The Red Hat Enterprise Linux image available on the Microsoft Azure Marketplace had a vulnerable version of WaLinuxAgent that exposed the administrator API keys for the storage account used by the virtual machine. With the API key, the attacker could download virtual hard disks for any RHEL instances using that storage account. Since multiple virtual machines shared a single storage account, an attacker could download multiple virtual hard disks at a time.

Azure administrators should check to make sure they are not using RHEL image with the vulnerable agent, WaLinuxAgent 2.0.16.

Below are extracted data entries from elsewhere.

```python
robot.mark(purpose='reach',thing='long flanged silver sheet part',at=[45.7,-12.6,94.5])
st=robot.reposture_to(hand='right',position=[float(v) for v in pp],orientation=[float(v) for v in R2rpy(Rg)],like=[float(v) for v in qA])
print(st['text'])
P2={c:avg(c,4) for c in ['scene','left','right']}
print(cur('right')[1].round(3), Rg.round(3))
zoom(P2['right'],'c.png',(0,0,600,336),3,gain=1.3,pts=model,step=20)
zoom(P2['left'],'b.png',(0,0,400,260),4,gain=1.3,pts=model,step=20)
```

Shared responsibility on the cloud
Microsoft has clearly spelled out the expectations for securing its cloud platforms in the Shared Responsibilities for Cloud Computing and Microsoft Azure Security Response in the Cloud whitepapers. Microsoft will take care of all the security for its buildings, servers, networking hardware, and the hypervisor for organisations using Azure for IaaS. The operating system, network configuration, applications, identity management, client security, and data remain under IT control.

In this case, because the issue lay with the fact that the appliances and applications were publicly accessible, the fix was Microsoft’s responsibility. However, that doesn’t absolve IT administrators from regularly monitoring the instances for unusual activity or checking what packages are being installed on their machines. Just because the provider is responsible for that portion of cloud security doesn’t mean IT administrators can ease their vigilance.